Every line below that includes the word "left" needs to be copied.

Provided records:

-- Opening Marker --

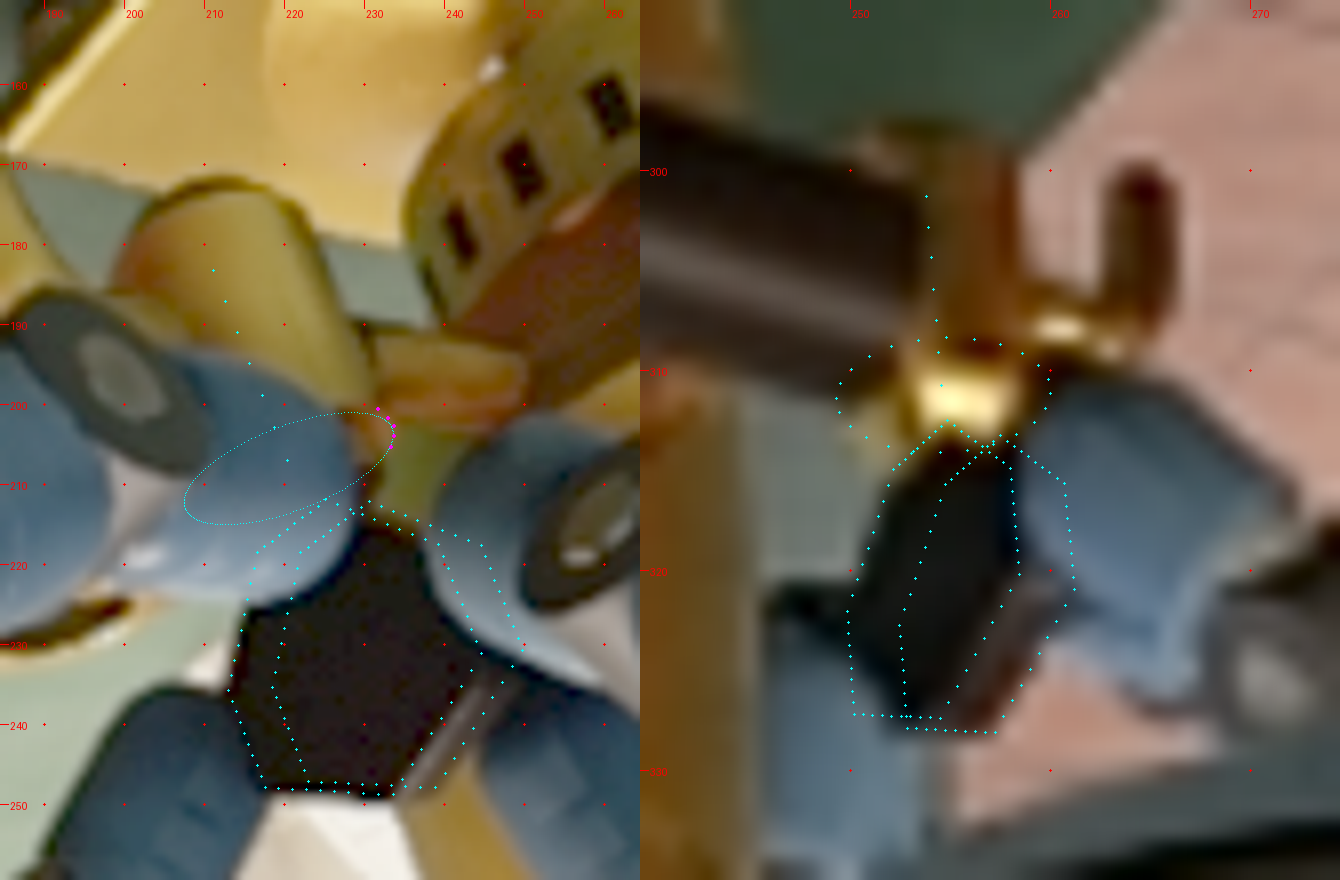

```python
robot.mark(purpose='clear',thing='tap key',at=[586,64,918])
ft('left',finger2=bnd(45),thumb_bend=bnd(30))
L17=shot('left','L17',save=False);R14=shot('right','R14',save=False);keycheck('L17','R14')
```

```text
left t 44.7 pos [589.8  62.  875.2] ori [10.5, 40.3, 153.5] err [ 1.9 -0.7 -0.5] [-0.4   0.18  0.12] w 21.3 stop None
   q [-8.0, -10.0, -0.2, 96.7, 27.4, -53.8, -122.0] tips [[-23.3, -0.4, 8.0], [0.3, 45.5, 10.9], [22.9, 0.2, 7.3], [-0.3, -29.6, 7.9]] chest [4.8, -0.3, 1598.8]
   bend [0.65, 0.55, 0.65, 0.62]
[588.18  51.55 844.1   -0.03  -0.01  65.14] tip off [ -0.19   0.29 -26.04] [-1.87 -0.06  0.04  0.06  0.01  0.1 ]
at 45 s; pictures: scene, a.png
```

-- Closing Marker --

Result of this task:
ft('left',finger2=bnd(45),thumb_bend=bnd(30))
L17=shot('left','L17',save=False);R14=shot('right','R14',save=False);keycheck('L17','R14')
left t 44.7 pos [589.8  62.  875.2] ori [10.5, 40.3, 153.5] err [ 1.9 -0.7 -0.5] [-0.4   0.18  0.12] w 21.3 stop None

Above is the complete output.